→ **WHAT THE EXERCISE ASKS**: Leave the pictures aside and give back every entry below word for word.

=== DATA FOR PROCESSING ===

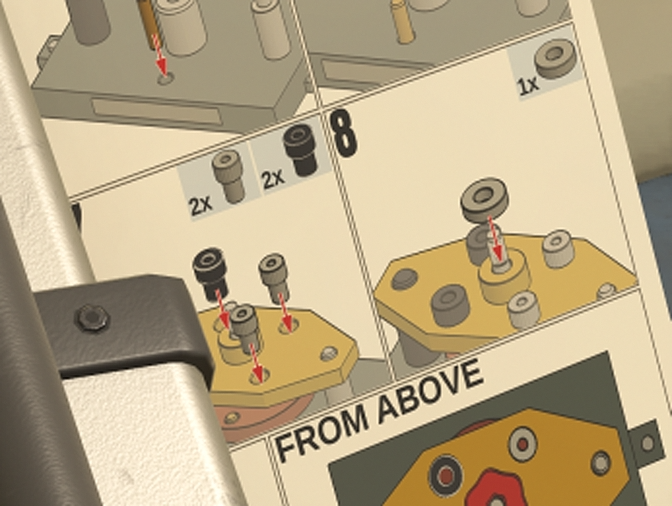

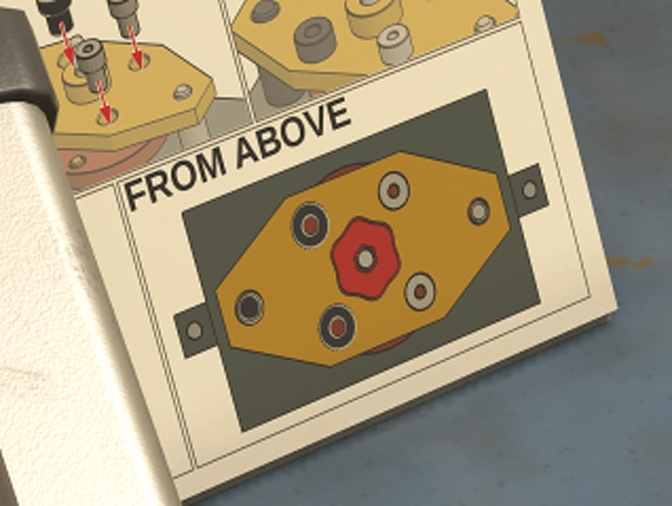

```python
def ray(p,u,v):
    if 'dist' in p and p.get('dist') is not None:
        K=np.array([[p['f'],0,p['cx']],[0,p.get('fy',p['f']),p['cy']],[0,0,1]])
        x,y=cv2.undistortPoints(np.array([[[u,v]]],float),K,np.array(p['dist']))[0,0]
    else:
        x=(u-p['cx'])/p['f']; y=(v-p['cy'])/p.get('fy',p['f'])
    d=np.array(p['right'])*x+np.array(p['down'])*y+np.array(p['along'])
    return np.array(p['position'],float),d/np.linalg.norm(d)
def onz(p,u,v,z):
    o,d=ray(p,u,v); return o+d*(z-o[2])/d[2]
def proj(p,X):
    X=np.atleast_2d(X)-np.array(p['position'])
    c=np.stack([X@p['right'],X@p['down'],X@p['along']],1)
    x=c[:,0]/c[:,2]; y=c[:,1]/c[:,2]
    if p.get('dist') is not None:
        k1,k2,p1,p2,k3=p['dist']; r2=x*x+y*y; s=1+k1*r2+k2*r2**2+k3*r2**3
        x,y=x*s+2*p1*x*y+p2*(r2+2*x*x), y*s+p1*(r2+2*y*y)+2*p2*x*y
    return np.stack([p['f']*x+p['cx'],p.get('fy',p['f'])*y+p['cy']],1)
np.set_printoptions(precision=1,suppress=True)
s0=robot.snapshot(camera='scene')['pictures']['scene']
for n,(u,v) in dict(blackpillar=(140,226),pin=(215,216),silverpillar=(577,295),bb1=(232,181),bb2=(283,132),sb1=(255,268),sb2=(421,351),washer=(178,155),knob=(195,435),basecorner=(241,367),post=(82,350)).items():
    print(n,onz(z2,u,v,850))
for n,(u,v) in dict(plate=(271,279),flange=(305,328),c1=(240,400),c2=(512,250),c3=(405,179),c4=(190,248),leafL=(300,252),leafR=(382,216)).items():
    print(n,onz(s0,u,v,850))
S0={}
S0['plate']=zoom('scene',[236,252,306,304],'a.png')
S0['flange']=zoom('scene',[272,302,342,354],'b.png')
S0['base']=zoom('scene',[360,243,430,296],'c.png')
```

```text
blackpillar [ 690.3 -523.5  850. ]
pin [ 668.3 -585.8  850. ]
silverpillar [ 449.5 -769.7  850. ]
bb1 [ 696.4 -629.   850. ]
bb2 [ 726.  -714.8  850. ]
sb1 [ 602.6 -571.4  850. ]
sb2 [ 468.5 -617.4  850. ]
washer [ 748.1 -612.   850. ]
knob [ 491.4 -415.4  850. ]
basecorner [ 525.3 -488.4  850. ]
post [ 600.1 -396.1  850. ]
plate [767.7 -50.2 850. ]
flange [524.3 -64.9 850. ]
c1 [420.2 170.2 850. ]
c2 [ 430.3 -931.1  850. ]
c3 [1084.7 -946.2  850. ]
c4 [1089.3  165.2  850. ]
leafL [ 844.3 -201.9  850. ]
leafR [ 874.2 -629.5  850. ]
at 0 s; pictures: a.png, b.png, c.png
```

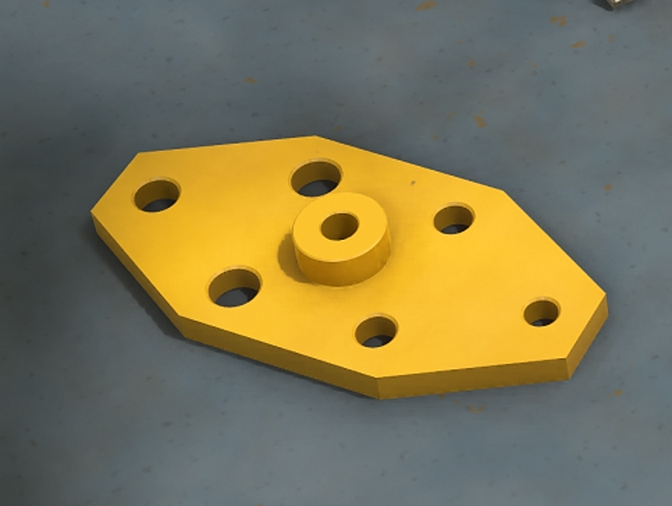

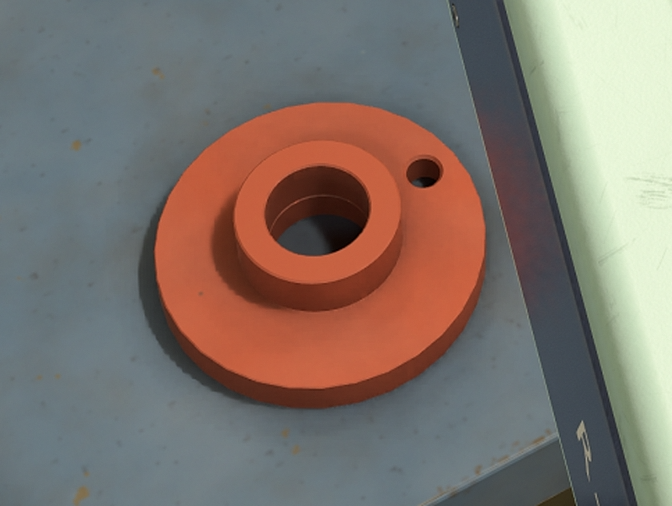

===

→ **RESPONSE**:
```python
def ray(p,u,v):
    if 'dist' in p and p.get('dist') is not None:
        K=np.array([[p['f'],0,p['cx']],[0,p.get('fy',p['f']),p['cy']],[0,0,1]])
        x,y=cv2.undistortPoints(np.array([[[u,v]]],float),K,np.array(p['dist']))[0,0]
    else:
        x=(u-p['cx'])/p['f']; y=(v-p['cy'])/p.get('fy',p['f'])
    d=np.array(p['right'])*x+np.array(p['down'])*y+np.array(p['along'])
    return np.array(p['position'],float),d/np.linalg.norm(d)
def onz(p,u,v,z):
    o,d=ray(p,u,v); return o+d*(z-o[2])/d[2]
def proj(p,X):
    X=np.atleast_2d(X)-np.array(p['position'])
    c=np.stack([X@p['right'],X@p['down'],X@p['along']],1)
    x=c[:,0]/c[:,2]; y=c[:,1]/c[:,2]
    if p.get('dist') is not None:
        k1,k2,p1,p2,k3=p['dist']; r2=x*x+y*y; s=1+k1*r2+k2*r2**2+k3*r2**3
        x,y=x*s+2*p1*x*y+p2*(r2+2*x*x), y*s+p1*(r2+2*y*y)+2*p2*x*y
    return np.stack([p['f']*x+p['cx'],p.get('fy',p['f'])*y+p['cy']],1)
np.set_printoptions(precision=1,suppress=True)
s0=robot.snapshot(camera='scene')['pictures']['scene']
for n,(u,v) in dict(blackpillar=(140,226),pin=(215,216),silverpillar=(577,295),bb1=(232,181),bb2=(283,132),sb1=(255,268),sb2=(421,351),washer=(178,155),knob=(195,435),basecorner=(241,367),post=(82,350)).items():
    print(n,onz(z2,u,v,850))
for n,(u,v) in dict(plate=(271,279),flange=(305,328),c1=(240,400),c2=(512,250),c3=(405,179),c4=(190,248),leafL=(300,252),leafR=(382,216)).items():
    print(n,onz(s0,u,v,850))
S0={}
S0['plate']=zoom('scene',[236,252,306,304],'a.png')
S0['flange']=zoom('scene',[272,302,342,354],'b.png')
S0['base']=zoom('scene',[360,243,430,296],'c.png')
```

```text
blackpillar [ 690.3 -523.5  850. ]
pin [ 668.3 -585.8  850. ]
silverpillar [ 449.5 -769.7  850. ]
bb1 [ 696.4 -629.   850. ]
bb2 [ 726.  -714.8  850. ]
sb1 [ 602.6 -571.4  850. ]
sb2 [ 468.5 -617.4  850. ]
washer [ 748.1 -612.   850. ]
knob [ 491.4 -415.4  850. ]
basecorner [ 525.3 -488.4  850. ]
post [ 600.1 -396.1  850. ]
plate [767.7 -50.2 850. ]
flange [524.3 -64.9 850. ]
c1 [420.2 170.2 850. ]
c2 [ 430.3 -931.1  850. ]
c3 [1084.7 -946.2  850. ]
c4 [1089.3  165.2  850. ]
leafL [ 844.3 -201.9  850. ]
leafR [ 874.2 -629.5  850. ]
at 0 s; pictures: a.png, b.png, c.png
```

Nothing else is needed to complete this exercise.